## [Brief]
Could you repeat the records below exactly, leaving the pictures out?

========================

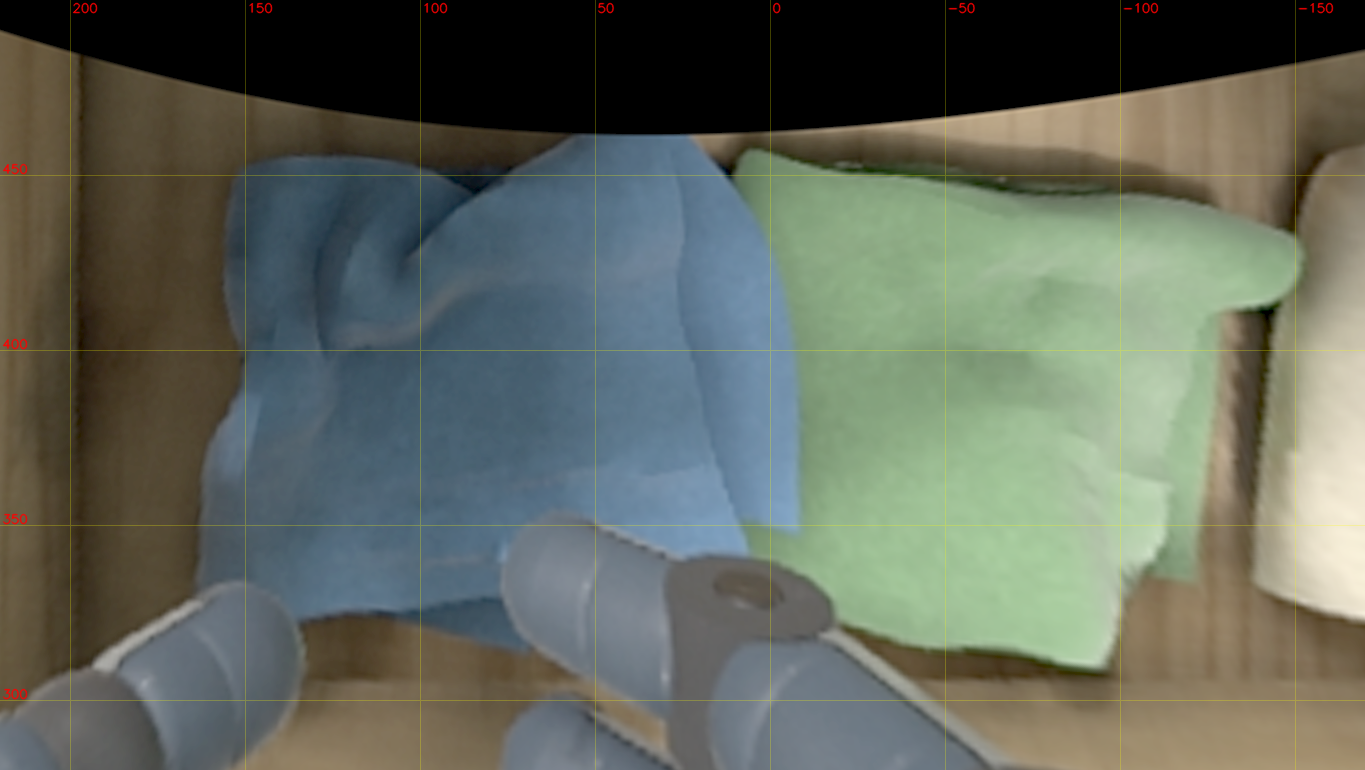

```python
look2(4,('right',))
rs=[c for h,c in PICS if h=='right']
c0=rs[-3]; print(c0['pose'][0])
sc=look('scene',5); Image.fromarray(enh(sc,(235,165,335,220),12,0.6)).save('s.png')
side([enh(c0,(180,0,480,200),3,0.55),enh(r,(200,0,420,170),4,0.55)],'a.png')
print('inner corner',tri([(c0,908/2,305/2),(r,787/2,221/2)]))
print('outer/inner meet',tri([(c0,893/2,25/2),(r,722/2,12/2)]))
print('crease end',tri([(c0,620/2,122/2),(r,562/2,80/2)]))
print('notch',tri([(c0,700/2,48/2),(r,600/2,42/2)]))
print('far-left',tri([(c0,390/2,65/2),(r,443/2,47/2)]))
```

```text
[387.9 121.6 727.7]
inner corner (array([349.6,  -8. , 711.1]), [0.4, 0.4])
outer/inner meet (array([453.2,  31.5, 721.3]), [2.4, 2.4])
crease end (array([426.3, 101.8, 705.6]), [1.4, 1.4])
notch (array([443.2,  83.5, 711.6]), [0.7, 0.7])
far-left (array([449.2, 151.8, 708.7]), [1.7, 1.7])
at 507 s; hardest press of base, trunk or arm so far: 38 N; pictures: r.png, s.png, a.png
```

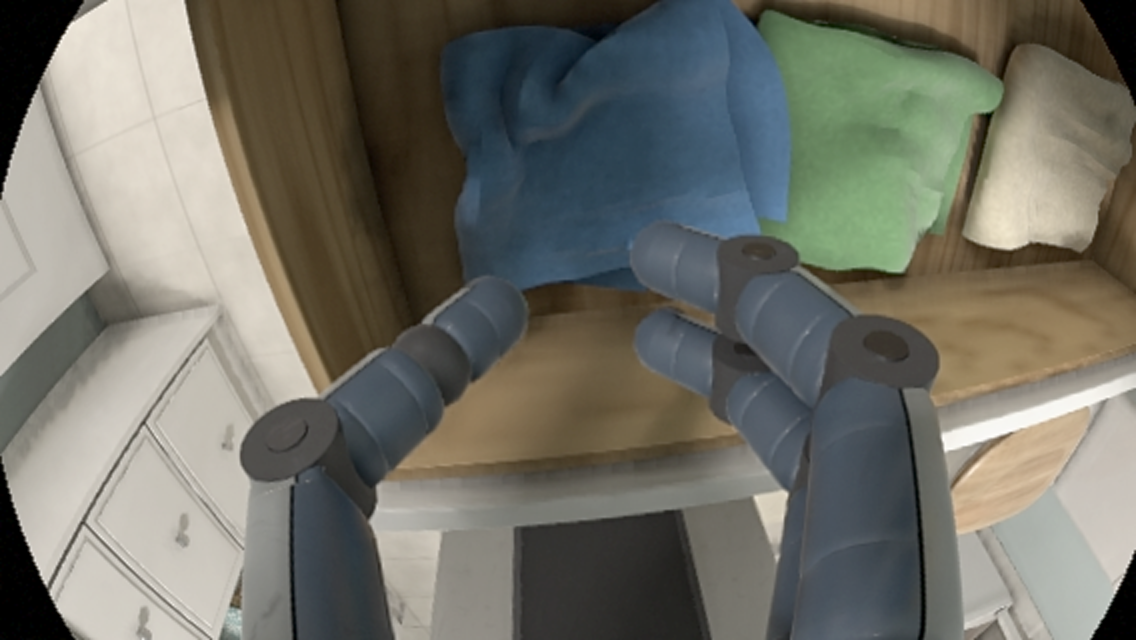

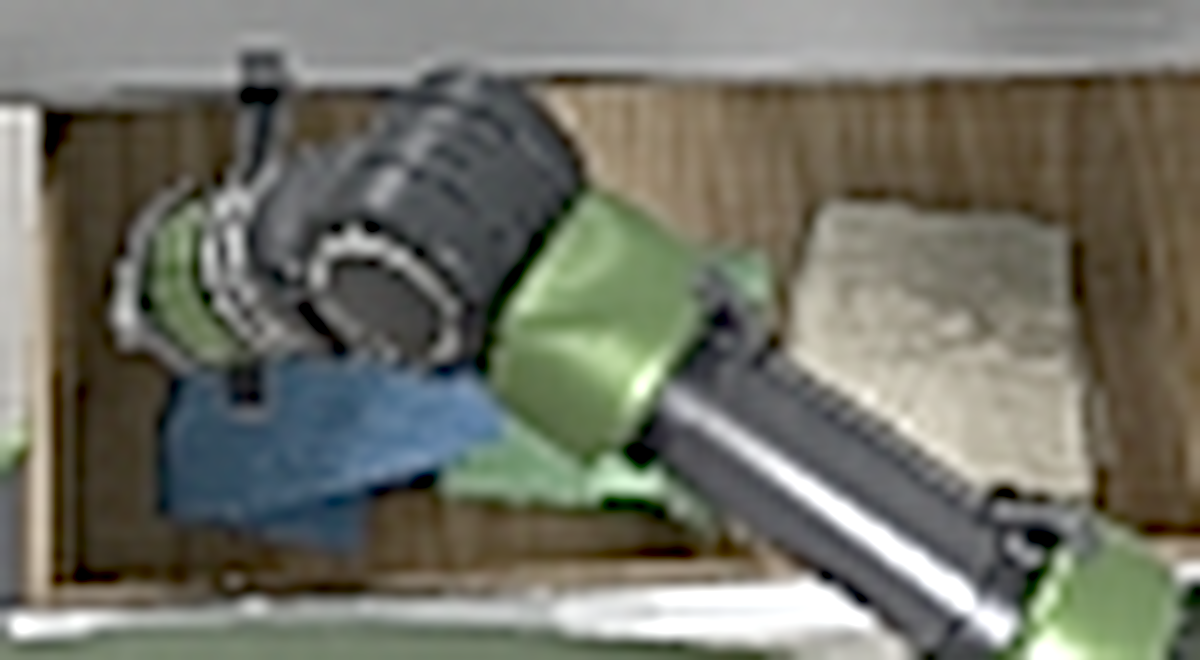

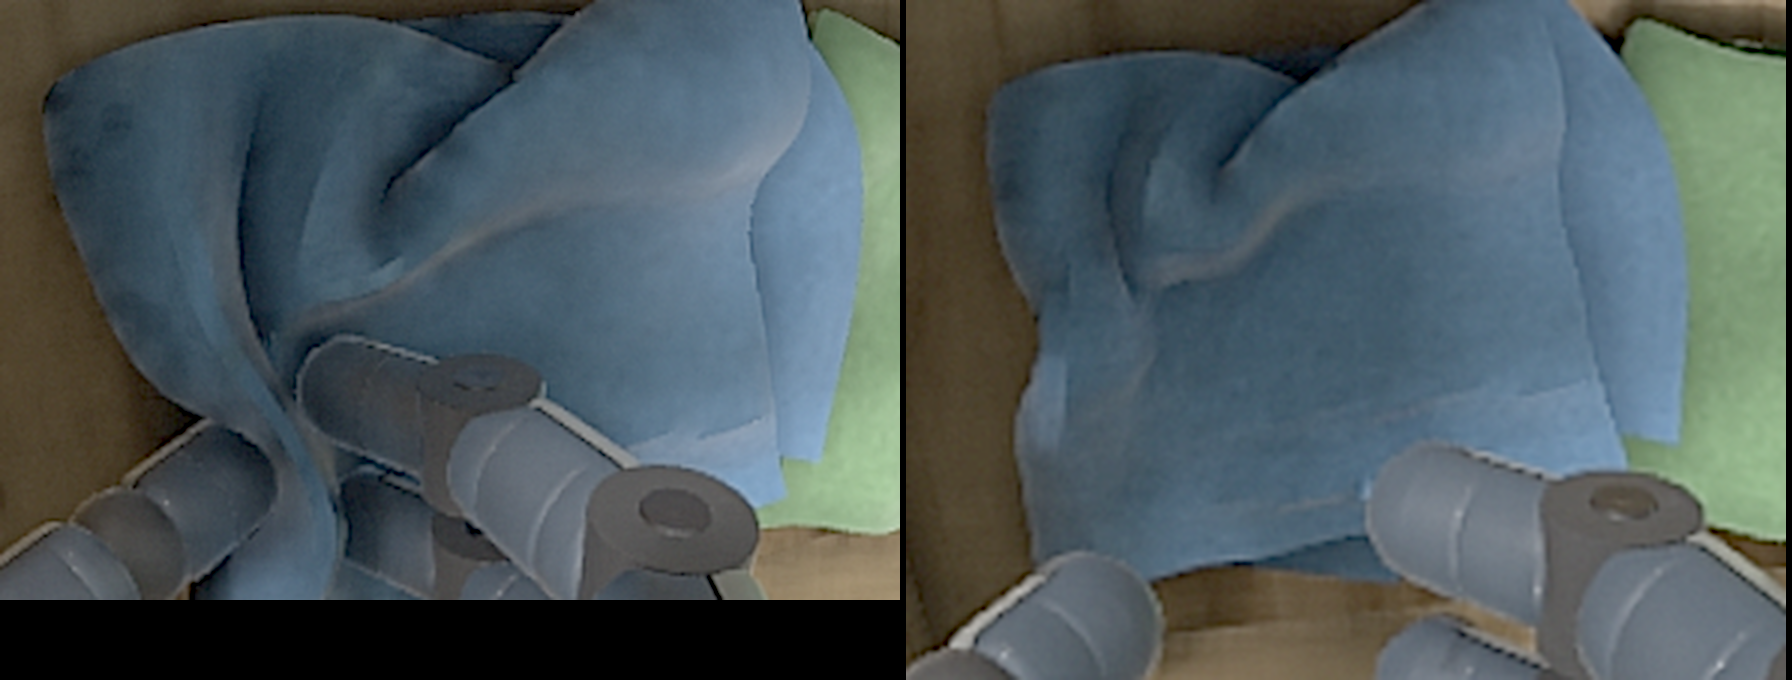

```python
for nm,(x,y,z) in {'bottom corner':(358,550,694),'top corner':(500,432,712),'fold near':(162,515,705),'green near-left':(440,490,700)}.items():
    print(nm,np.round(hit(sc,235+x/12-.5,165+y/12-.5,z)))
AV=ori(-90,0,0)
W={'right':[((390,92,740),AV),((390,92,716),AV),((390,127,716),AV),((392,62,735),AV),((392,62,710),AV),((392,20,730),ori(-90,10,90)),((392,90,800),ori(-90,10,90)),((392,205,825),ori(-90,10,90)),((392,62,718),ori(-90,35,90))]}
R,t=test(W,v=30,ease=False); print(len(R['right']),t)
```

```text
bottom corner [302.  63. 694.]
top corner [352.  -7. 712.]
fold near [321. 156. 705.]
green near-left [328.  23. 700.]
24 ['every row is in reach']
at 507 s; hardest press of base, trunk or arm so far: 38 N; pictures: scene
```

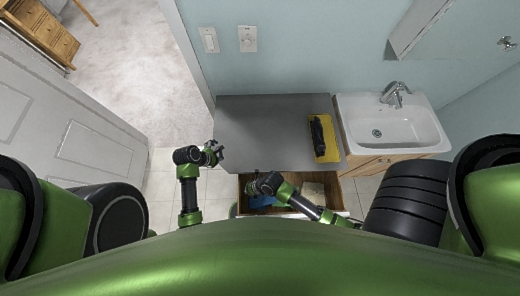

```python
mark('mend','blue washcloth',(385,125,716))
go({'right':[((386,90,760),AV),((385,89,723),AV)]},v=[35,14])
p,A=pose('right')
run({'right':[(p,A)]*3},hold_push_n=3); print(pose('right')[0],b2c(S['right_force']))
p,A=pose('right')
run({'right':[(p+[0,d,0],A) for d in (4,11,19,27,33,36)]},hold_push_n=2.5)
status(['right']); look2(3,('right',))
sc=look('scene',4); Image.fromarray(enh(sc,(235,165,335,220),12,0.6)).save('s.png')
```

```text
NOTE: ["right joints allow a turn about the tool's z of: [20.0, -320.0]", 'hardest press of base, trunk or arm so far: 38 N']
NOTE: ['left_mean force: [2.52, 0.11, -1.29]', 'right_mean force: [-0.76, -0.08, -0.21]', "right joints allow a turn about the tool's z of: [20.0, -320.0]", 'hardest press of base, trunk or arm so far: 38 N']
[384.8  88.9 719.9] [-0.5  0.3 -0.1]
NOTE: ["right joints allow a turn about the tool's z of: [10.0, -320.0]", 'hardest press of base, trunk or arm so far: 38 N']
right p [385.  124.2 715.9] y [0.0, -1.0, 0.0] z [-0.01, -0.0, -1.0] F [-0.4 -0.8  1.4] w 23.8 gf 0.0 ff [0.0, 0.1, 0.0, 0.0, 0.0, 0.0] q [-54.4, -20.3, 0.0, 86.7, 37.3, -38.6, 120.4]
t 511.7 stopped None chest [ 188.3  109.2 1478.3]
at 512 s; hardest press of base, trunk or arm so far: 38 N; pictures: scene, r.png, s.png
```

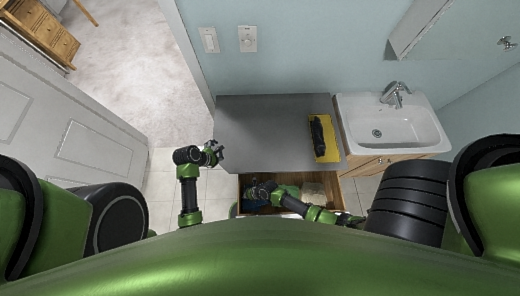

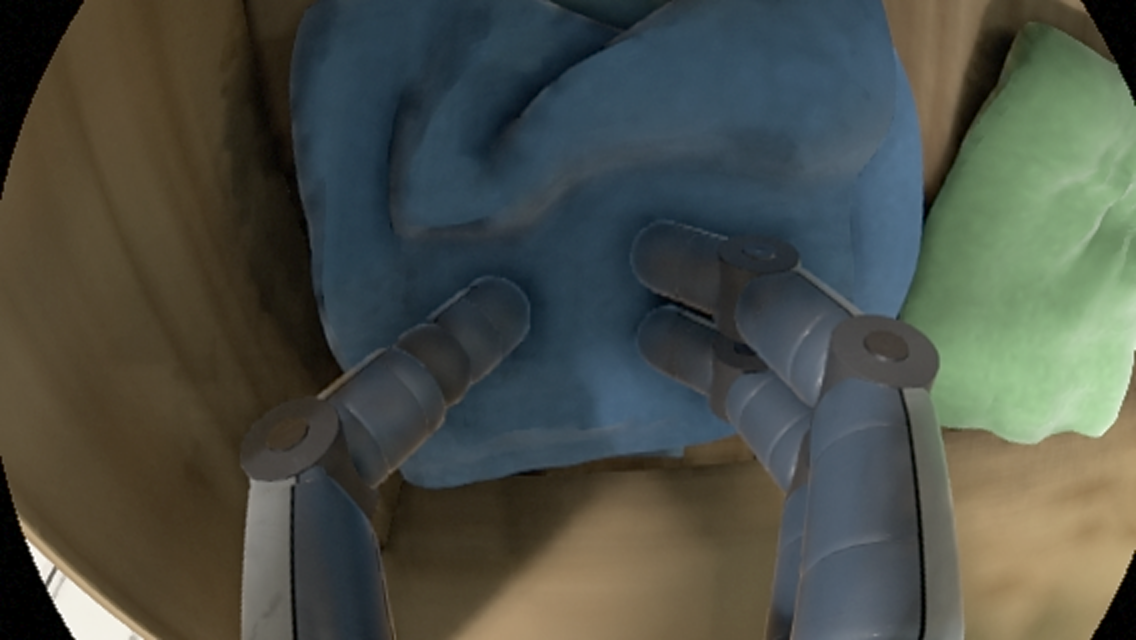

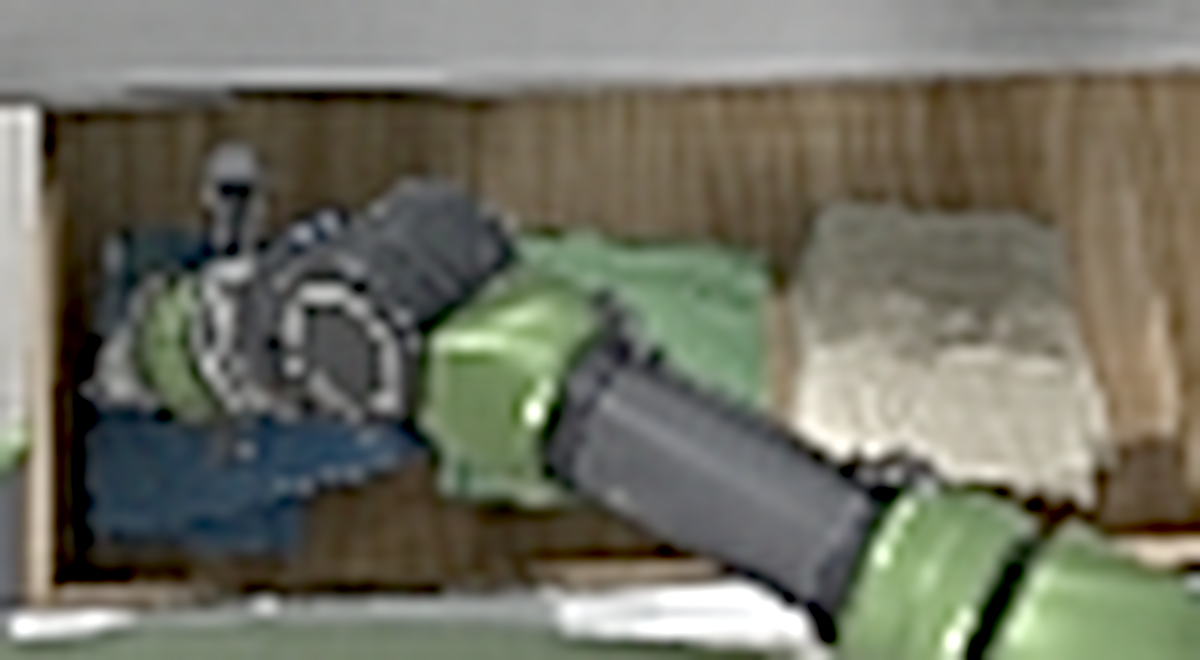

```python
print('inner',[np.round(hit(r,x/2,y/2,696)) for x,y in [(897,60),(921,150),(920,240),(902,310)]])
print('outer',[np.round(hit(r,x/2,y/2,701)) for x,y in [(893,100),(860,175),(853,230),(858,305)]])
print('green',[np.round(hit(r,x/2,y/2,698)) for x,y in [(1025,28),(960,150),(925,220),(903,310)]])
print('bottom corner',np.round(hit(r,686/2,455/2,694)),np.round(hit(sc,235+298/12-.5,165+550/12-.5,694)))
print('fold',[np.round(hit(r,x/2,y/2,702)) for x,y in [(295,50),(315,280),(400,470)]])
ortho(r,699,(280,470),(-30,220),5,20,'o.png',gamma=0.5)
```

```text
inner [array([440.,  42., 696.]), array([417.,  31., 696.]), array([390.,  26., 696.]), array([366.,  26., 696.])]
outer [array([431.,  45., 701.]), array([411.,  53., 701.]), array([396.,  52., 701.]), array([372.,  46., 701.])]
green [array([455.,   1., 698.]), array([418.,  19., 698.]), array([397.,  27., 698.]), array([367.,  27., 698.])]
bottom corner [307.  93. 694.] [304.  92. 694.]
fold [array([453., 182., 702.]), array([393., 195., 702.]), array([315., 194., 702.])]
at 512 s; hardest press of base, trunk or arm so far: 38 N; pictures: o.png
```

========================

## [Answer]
```python
look2(4,('right',))
rs=[c for h,c in PICS if h=='right']
c0=rs[-3]; print(c0['pose'][0])
sc=look('scene',5); Image.fromarray(enh(sc,(235,165,335,220),12,0.6)).save('s.png')
side([enh(c0,(180,0,480,200),3,0.55),enh(r,(200,0,420,170),4,0.55)],'a.png')
print('inner corner',tri([(c0,908/2,305/2),(r,787/2,221/2)]))
print('outer/inner meet',tri([(c0,893/2,25/2),(r,722/2,12/2)]))
print('crease end',tri([(c0,620/2,122/2),(r,562/2,80/2)]))
print('notch',tri([(c0,700/2,48/2),(r,600/2,42/2)]))
print('far-left',tri([(c0,390/2,65/2),(r,443/2,47/2)]))
```

```text
[387.9 121.6 727.7]
inner corner (array([349.6,  -8. , 711.1]), [0.4, 0.4])
outer/inner meet (array([453.2,  31.5, 721.3]), [2.4, 2.4])
crease end (array([426.3, 101.8, 705.6]), [1.4, 1.4])
notch (array([443.2,  83.5, 711.6]), [0.7, 0.7])
far-left (array([449.2, 151.8, 708.7]), [1.7, 1.7])
at 507 s; hardest press of base, trunk or arm so far: 38 N; pictures: r.png, s.png, a.png
```




```python
for nm,(x,y,z) in {'bottom corner':(358,550,694),'top corner':(500,432,712),'fold near':(162,515,705),'green near-left':(440,490,700)}.items():
    print(nm,np.round(hit(sc,235+x/12-.5,165+y/12-.5,z)))
AV=ori(-90,0,0)
W={'right':[((390,92,740),AV),((390,92,716),AV),((390,127,716),AV),((392,62,735),AV),((392,62,710),AV),((392,20,730),ori(-90,10,90)),((392,90,800),ori(-90,10,90)),((392,205,825),ori(-90,10,90)),((392,62,718),ori(-90,35,90))]}
R,t=test(W,v=30,ease=False); print(len(R['right']),t)
```

```text
bottom corner [302.  63. 694.]
top corner [352.  -7. 712.]
fold near [321. 156. 705.]
green near-left [328.  23. 700.]
24 ['every row is in reach']
at 507 s; hardest press of base, trunk or arm so far: 38 N; pictures: scene
```


```python
mark('mend','blue washcloth',(385,125,716))
go({'right':[((386,90,760),AV),((385,89,723),AV)]},v=[35,14])
p,A=pose('right')
run({'right':[(p,A)]*3},hold_push_n=3); print(pose('right')[0],b2c(S['right_force']))
p,A=pose('right')
run({'right':[(p+[0,d,0],A) for d in (4,11,19,27,33,36)]},hold_push_n=2.5)
status(['right']); look2(3,('right',))
sc=look('scene',4); Image.fromarray(enh(sc,(235,165,335,220),12,0.6)).save('s.png')
```

```text
NOTE: ["right joints allow a turn about the tool's z of: [20.0, -320.0]", 'hardest press of base, trunk or arm so far: 38 N']
NOTE: ['left_mean force: [2.52, 0.11, -1.29]', 'right_mean force: [-0.76, -0.08, -0.21]', "right joints allow a turn about the tool's z of: [20.0, -320.0]", 'hardest press of base, trunk or arm so far: 38 N']
[384.8  88.9 719.9] [-0.5  0.3 -0.1]
NOTE: ["right joints allow a turn about the tool's z of: [10.0, -320.0]", 'hardest press of base, trunk or arm so far: 38 N']
right p [385.  124.2 715.9] y [0.0, -1.0, 0.0] z [-0.01, -0.0, -1.0] F [-0.4 -0.8  1.4] w 23.8 gf 0.0 ff [0.0, 0.1, 0.0, 0.0, 0.0, 0.0] q [-54.4, -20.3, 0.0, 86.7, 37.3, -38.6, 120.4]
t 511.7 stopped None chest [ 188.3  109.2 1478.3]
at 512 s; hardest press of base, trunk or arm so far: 38 N; pictures: scene, r.png, s.png
```




```python
print('inner',[np.round(hit(r,x/2,y/2,696)) for x,y in [(897,60),(921,150),(920,240),(902,310)]])
print('outer',[np.round(hit(r,x/2,y/2,701)) for x,y in [(893,100),(860,175),(853,230),(858,305)]])
print('green',[np.round(hit(r,x/2,y/2,698)) for x,y in [(1025,28),(960,150),(925,220),(903,310)]])
print('bottom corner',np.round(hit(r,686/2,455/2,694)),np.round(hit(sc,235+298/12-.5,165+550/12-.5,694)))
print('fold',[np.round(hit(r,x/2,y/2,702)) for x,y in [(295,50),(315,280),(400,470)]])
ortho(r,699,(280,470),(-30,220),5,20,'o.png',gamma=0.5)
```

```text
inner [array([440.,  42., 696.]), array([417.,  31., 696.]), array([390.,  26., 696.]), array([366.,  26., 696.])]
outer [array([431.,  45., 701.]), array([411.,  53., 701.]), array([396.,  52., 701.]), array([372.,  46., 701.])]
green [array([455.,   1., 698.]), array([418.,  19., 698.]), array([397.,  27., 698.]), array([367.,  27., 698.])]
bottom corner [307.  93. 694.] [304.  92. 694.]
fold [array([453., 182., 702.]), array([393., 195., 702.]), array([315., 194., 702.])]
at 512 s; hardest press of base, trunk or arm so far: 38 N; pictures: o.png
```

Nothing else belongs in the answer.